O que a FCC realmente aprovou?

A autorização concedida pela FCC vai muito além de simplesmente permitir que mais satélites subam ao espaço. O documento oficial traz múltiplas liberações que juntas transformam completamente as capacidades da rede Starlink.

Primeiro, os números crus. A SpaceX pode agora operar 7.500 satélites Gen2 adicionais aos 7.500 já autorizados anteriormente, totalizando 15 mil unidades. Para você ter uma dimensão, a rede Starlink atual opera com cerca de 9.400 satélites em órbita. Estamos falando de quase dobrar o tamanho de uma constelação que já é a maior da história da humanidade.

Mas aqui está o detalhe crítico que muita gente não percebeu: a autorização não é apenas numérica. A FCC também permitiu que a SpaceX modifique todos os 15 mil satélites Gen2 com fatores avançados e tecnologia de ponta.

O órgão autorizou a SpaceX a operar os satélites Gen2 usando frequências adicionais nas bandas Ku, Ka, V e W, além de permitir operação tanto em espectro de serviços móveis via satélite quanto em serviços fixos via satélite em determinadas frequências.

Pense nas bandas de frequência como canais por onde passam os dados (internet, vídeos, mensagens etc.) entre os satélites e a Terra.

Leia Mais: IBM e Cisco anunciam Rede Quântica: Será o início da Internet Quântica?

Cada banda é uma estrada diferente, com características próprias:

Banda Ku

  • É uma banda mais antiga e muito usada
  • Funciona bem em quase qualquer lugar
  • Aguenta chuva e mau tempo melhor que as outras
  • Já é usada por TV via satélite e pela Starlink

Estrada confiável, mas não é a mais larga

Banda Ka

  • Mais moderna que a Ku
  • Permite mais velocidade de internet
  • Suporta mais pessoas conectadas ao mesmo tempo
  • É um pouco mais sensível à chuva

Estrada mais larga, mas exige mais cuidado

Banda V

  • Frequência bem mais alta
  • Transmite muito mais dados
  • Ideal para áreas com muita demanda (cidades, aviões, navios)
  • Precisa de tecnologia mais avançada

Rodovia super larga, porém, mais delicada

Banda W

  • Ainda mais avançada e pouco usada
  • Capacidade gigantesca de transmissão
  • Pensada para o futuro da internet por satélite
  • Exige equipamentos muito modernos

O futuro da internet espacial

Resumo simples

BandaO que oferece
KuEstável e confiável
KaMais velocidade
VMuito mais capacidade
WTecnologia do futuro

Por que a SpaceX quer usar todas as bandas?

Porque assim ela pode usar as bandas Ku e Ka onde a conexão precisa ser estável e usar as bandas V e W onde precisam de muita velocidade e muita gente conectada

Resultado: internet mais rápida, mais estável e para mais pessoas.

E tem mais. A FCC concedeu uma flexibilização temporária dos limites de densidade de fluxo de potência equivalente, conhecidos pela sigla EPFD. Esses limites existiam para evitar que constelações em órbita baixa interferissem com satélites geoestacionários, mas a agência reconheceu que estavam desnecessariamente limitando o potencial das redes da próxima geração.

Traduzindo tudo isso do tecniquês: a SpaceX pode agora operar satélites muito mais potentes, em mais frequências simultaneamente, com maior flexibilidade orbital e com capacidade aprimorada de evitar interferências. É como se antes você dirigisse um carro com limitador de velocidade e pneus velhos, e agora recebesse autorização para instalar motor turbo e pneus de corrida.

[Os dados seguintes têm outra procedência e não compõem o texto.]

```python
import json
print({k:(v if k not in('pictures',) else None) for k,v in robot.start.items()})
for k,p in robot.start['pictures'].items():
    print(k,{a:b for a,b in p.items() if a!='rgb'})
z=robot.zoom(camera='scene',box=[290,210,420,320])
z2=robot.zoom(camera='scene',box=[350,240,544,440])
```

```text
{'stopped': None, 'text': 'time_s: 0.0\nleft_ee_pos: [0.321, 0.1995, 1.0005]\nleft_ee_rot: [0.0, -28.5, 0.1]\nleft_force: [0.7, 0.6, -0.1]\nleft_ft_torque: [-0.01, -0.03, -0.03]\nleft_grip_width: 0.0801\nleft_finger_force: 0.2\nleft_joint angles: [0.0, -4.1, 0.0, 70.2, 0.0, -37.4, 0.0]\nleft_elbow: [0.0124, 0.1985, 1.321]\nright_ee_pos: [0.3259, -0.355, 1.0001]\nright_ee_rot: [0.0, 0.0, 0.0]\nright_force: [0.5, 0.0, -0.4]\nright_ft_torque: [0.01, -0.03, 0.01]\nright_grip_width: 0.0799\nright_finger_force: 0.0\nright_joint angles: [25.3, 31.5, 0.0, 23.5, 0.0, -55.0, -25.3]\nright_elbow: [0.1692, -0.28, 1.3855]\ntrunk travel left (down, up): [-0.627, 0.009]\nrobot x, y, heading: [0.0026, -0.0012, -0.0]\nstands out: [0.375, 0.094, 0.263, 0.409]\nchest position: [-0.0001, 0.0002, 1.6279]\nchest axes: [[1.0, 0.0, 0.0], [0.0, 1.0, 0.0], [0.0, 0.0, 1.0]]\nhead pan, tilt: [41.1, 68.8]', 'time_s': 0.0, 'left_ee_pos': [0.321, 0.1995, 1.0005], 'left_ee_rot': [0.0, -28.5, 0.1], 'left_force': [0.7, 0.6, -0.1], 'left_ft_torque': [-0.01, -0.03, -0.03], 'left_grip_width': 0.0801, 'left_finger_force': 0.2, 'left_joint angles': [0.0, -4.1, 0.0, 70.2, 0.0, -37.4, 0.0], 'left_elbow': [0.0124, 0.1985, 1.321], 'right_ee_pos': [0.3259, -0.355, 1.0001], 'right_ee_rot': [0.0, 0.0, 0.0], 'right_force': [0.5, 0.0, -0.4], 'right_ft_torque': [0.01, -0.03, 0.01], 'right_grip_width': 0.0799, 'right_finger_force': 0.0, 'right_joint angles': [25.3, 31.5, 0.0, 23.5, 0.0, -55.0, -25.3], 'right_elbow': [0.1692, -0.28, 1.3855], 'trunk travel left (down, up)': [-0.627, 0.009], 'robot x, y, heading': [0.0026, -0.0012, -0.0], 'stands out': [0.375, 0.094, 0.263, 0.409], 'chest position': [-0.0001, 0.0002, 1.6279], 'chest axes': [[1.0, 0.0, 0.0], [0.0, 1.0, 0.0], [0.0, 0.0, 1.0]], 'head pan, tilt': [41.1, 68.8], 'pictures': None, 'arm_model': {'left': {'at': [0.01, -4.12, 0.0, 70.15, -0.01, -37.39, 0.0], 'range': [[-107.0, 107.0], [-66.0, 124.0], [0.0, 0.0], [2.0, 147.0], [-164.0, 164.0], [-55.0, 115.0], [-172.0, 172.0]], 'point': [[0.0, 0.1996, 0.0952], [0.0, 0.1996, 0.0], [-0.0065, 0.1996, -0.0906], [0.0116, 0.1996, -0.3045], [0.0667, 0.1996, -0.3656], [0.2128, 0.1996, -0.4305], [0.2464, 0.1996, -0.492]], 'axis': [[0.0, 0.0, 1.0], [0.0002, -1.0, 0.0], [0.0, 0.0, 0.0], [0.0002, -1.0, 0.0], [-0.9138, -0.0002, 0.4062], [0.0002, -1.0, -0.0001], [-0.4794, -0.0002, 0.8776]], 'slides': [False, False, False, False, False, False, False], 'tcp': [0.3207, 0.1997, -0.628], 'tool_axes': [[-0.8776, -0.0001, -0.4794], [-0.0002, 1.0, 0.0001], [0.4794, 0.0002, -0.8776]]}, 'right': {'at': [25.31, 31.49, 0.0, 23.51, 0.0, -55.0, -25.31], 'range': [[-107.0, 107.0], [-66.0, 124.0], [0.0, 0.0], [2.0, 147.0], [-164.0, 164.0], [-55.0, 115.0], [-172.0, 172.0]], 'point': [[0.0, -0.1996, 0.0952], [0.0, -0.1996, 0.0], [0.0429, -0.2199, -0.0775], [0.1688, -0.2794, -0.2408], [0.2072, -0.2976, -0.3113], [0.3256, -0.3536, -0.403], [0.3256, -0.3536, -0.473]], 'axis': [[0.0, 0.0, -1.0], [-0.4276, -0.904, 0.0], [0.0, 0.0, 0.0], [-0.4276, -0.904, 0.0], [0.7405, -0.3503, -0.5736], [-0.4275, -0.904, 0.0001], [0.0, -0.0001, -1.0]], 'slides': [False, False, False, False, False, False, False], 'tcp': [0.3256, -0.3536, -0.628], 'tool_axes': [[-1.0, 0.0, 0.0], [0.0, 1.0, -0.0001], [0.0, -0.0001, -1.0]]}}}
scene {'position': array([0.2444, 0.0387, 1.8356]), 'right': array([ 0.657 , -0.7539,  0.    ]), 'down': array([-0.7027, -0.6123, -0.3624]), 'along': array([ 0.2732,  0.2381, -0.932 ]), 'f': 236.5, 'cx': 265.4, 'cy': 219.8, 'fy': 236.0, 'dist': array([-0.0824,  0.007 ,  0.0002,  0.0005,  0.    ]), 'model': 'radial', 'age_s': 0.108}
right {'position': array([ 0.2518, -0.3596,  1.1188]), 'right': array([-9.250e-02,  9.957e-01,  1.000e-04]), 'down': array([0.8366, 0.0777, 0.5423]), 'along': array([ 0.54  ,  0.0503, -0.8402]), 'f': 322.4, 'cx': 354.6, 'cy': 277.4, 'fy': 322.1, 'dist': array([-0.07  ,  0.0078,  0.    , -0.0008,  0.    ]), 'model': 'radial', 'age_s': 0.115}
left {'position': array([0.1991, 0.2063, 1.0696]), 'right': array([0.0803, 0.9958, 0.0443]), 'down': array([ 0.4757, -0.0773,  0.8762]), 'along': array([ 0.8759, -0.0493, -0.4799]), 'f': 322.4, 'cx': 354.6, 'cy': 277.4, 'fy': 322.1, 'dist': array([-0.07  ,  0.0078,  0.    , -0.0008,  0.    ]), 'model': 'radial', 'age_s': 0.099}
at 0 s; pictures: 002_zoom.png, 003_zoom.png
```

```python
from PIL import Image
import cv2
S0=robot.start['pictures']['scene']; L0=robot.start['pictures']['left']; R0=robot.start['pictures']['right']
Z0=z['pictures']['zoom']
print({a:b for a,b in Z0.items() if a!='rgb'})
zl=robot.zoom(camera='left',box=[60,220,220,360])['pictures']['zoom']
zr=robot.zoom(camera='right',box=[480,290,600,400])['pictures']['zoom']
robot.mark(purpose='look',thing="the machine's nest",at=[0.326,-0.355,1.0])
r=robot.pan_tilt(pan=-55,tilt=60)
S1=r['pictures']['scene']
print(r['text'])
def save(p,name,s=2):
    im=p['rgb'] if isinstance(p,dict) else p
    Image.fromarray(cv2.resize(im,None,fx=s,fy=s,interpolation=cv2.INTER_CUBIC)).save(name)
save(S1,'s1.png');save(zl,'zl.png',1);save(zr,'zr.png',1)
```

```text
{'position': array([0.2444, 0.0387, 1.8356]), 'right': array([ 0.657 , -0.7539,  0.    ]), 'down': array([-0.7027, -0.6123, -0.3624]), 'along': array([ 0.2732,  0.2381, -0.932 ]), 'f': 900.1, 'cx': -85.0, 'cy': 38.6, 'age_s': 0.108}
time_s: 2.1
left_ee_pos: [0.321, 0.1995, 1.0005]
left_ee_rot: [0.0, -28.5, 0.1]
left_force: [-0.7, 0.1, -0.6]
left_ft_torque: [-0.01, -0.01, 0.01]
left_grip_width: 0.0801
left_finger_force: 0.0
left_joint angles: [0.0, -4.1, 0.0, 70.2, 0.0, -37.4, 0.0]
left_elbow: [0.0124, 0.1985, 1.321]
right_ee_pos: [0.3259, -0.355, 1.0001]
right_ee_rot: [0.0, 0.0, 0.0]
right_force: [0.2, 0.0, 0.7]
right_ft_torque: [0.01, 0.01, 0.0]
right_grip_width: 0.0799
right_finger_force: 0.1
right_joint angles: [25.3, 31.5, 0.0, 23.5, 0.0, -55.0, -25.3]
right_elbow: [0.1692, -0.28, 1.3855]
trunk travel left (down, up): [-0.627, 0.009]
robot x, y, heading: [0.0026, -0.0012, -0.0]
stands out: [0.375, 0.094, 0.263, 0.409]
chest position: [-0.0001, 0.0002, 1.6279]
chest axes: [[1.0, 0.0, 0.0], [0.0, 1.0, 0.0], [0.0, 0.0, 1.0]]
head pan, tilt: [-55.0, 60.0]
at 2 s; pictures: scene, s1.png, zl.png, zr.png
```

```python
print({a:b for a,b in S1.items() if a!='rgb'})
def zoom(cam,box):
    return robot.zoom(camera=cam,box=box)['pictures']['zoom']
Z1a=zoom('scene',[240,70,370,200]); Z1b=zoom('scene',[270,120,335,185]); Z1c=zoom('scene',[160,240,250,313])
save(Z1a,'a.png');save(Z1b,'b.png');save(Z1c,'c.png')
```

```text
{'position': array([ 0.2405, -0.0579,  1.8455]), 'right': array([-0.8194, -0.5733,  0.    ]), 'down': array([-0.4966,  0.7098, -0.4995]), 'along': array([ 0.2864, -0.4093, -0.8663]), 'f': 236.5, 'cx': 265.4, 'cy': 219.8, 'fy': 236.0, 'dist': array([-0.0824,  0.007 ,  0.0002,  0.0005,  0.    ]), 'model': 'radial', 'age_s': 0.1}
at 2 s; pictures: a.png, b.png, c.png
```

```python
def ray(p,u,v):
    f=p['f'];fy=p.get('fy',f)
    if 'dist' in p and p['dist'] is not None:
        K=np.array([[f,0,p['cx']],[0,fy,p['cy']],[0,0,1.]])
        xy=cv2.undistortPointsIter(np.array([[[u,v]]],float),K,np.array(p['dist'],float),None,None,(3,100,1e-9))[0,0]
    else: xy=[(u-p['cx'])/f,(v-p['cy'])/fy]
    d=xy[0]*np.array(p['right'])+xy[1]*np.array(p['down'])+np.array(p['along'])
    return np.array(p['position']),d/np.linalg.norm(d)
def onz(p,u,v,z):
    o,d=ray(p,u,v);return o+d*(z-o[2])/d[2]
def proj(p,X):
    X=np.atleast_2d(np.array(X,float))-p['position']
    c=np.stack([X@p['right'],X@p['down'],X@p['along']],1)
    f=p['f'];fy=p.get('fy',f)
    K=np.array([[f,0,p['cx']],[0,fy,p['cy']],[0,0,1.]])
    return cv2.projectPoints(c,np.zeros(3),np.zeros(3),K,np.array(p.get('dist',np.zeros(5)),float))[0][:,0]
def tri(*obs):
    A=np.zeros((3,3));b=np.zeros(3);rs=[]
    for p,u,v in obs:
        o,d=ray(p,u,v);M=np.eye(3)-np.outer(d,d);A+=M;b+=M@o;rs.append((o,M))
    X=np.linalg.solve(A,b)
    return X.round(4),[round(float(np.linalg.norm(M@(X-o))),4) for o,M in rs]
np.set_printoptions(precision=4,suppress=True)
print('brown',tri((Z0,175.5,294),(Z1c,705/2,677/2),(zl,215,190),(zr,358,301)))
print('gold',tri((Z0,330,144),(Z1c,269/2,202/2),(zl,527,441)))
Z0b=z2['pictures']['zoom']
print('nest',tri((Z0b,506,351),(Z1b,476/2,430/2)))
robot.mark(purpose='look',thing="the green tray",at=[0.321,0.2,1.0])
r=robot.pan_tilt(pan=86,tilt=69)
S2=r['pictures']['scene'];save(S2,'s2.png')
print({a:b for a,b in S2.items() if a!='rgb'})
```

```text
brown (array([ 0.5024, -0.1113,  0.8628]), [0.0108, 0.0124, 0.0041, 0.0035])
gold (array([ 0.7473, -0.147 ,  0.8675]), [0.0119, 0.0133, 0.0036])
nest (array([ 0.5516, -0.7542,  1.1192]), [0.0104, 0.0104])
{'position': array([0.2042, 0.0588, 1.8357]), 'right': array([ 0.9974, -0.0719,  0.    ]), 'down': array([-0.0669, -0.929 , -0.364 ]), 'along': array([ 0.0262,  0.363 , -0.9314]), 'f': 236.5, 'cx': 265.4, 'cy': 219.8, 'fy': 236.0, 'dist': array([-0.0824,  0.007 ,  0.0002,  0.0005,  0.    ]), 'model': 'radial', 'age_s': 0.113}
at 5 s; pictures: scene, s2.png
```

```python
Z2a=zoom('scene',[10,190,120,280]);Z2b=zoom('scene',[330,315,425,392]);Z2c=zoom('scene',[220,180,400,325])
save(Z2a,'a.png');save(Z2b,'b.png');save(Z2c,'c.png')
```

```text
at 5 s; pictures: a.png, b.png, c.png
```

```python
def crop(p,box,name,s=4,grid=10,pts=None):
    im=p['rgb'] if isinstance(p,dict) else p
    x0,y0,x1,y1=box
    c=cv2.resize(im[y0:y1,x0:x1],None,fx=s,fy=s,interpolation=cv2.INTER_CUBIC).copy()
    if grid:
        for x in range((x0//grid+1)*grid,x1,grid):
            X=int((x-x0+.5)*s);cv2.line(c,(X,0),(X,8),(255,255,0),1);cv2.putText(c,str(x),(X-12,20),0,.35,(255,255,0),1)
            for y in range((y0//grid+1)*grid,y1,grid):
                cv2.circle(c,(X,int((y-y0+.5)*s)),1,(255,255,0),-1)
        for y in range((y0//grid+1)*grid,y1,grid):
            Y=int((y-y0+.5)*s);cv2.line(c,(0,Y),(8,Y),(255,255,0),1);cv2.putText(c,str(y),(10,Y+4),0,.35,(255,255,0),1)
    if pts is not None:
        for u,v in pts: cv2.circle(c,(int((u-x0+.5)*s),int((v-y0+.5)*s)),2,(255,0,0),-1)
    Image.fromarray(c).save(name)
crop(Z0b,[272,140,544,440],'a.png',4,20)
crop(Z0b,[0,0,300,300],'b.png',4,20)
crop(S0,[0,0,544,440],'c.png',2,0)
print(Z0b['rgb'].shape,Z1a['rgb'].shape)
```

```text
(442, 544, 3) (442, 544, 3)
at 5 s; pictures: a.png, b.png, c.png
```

O presidente da FCC, Brendan Carr, declarou que esta autorização da FCC é um divisor de águas para habilitar serviços de próxima geração. Não foi apenas uma retórica política. A decisão cria o framework regulatório para uma transformação da conectividade global.

Prazos

A FCC não deu uma carta branca indefinida para a SpaceX. A aprovação vem acompanhada de prazos específicos e rigorosos que a empresa precisa cumprir para manter suas licenças.

A SpaceX deve lançar 50% dos satélites aprovados até 1º de dezembro de 2028, e os 50% restantes até dezembro de 2031. Isso significa 7.500 satélites em menos de três anos e os outros 7.500 nos três anos seguintes.

Para uma empresa que já detém o recorde mundial de lançamentos espaciais, esses prazos são agressivos mas alcançáveis. A SpaceX tem lançado satélites Starlink em ritmo um frenético através de seus foguetes Falcon 9 reutilizáveis. Com o Starship, seu veículo de lançamento super pesado em desenvolvimento, a cadência pode acelerar muito.

A SpaceX planeja começar a lançar satélites V3 maiores em 2026 usando o Starship, com cada satélite capaz de fornecer mais de um terabit por segundo de capacidade de downlink. Leia isso de novo. Um terabit por segundo. Por satélite. Isso é mil gigabits, ou um milhão de megabits.

Para contextualizar, a conexão de fibra ótica residencial mais rápida disponível comercialmente hoje oferece cerca de 10 Gbps. Um único satélite V3 da SpaceX terá capacidade equivalente a 100 dessas conexões residenciais ultra-premium. E a empresa planeja lançar milhares deles.

O cronograma também inclui obrigações específicas sobre os satélites de primeira geração. A SpaceX deve completar o lançamento dos 7.500 satélites Gen1 até o final de novembro de 2027. É uma corrida contra o relógio em múltiplas frentes simultaneamente.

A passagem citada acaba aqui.